16.The lessors’ evidence was that the bottom panel of one of the garage doors was dented, a fact that was not discovered until the day after the Final Inspection as that garage door had been open during the Inspection on 11 December 2006.  The lessor Mrs Hlubucek said that when she showed the damage to the door to the tenant Mrs Sinodinos on 12 December 2006, the tenant had said she was not aware of the damage and that the removalists must have caused it.

17.The lessors filed two photographs of the damage to the door with their Application.  The copy of the unsigned Condition Report dated 24 November 2004 produced under subpoena by the former Property Manager’s representative, did not indicate the condition of the garage doors at the commencement of the tenancy nor at the Final Inspection. 

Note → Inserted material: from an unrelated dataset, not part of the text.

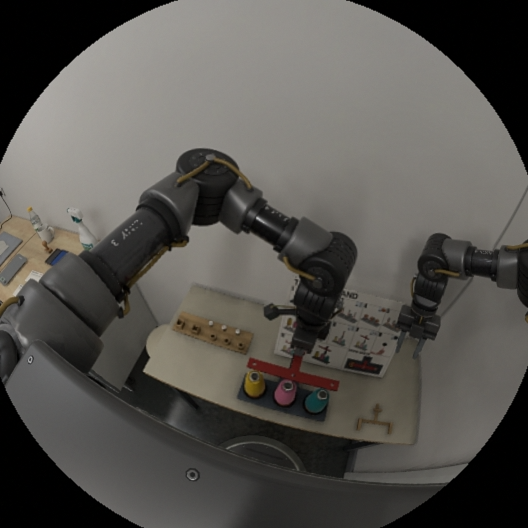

18.The lessors submitted that the bottom panel could not be replaced the design of the panels was changed around 2000 and a matching replacement panel is no longer available.  On 18 December 2006 ACT.Doorland quoted $1430.00 for the removal and the replacement cost of the whole door.  The lessor Mrs Hlubucek said the representative from ACT.Doorland has informed her that the door had been “damaged for a little while”.   The lessors have yet to replace the garage door. 

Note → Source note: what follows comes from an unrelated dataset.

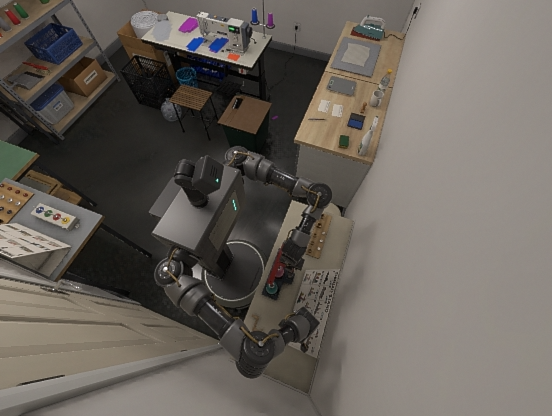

19.The tenants’ evidence was that the garage door was still in working order.  There had been one occasion on which there may have been a “knocking” on the garage door by the tow bar of their vehicle when the door did not open quickly enough as their car was driven out of the garage.  The tenants offered $500 towards the replacement cost of the door on the ground the door was approximately 15-20 years old.

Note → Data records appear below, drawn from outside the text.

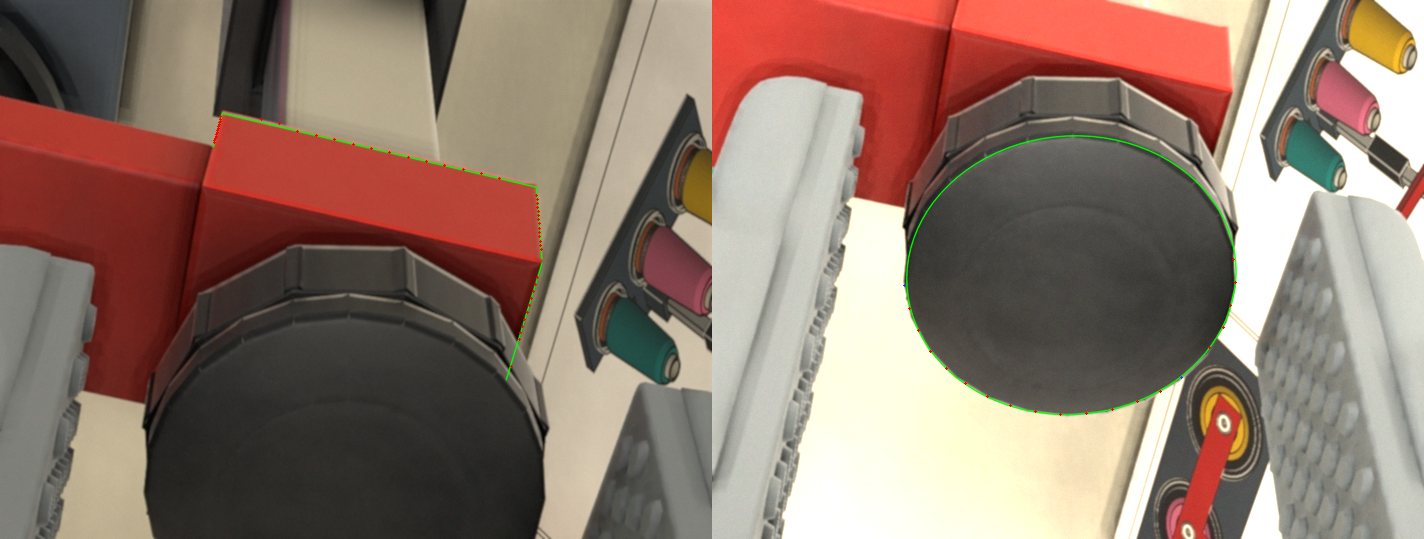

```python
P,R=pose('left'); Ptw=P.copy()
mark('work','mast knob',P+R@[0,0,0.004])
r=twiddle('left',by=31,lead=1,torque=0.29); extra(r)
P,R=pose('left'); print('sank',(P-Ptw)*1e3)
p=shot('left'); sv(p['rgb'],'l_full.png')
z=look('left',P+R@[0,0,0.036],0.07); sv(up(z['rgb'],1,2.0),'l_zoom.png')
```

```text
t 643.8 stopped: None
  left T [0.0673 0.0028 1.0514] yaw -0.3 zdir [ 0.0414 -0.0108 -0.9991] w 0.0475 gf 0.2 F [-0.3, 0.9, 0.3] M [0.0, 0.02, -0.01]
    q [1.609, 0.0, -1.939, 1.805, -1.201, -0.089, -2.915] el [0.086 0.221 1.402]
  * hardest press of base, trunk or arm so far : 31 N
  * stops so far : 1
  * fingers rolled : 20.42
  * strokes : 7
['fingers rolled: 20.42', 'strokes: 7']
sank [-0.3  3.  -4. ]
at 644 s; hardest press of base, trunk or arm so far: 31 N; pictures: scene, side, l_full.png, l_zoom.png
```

20.The representative of the former Property Managers, Ms Sharon Klugston said she had attended the final Inspection and has ticked off and made notes on the original Condition Report concerning the state of the premises.     She produced a copy of the Condition Report as marked at the Final Inspection.  There was no note concerning the condition of the garage door as it had been open during the Inspection.  Ms Klugston said the garage door is still in working order. 

21.Having carefully considered the evidence of both the lessors and the tenants, the Tribunal finds that on the balance of probabilities the garage door was damaged by the tenants or their removalists during the tenancy. 

22.Taking into account the age of the garage door and the fact that it is still in working order, the Tribunal is of the opinion that the tenants’ offer of $500 towards the replacement cost of the whole garage door is fair and reasonable and orders that that amount be deducted from the bond and released to the lessors on production to the Tribunal by the lessors of a receipt or receipts for the cost of the replacement or repair of the garage door. 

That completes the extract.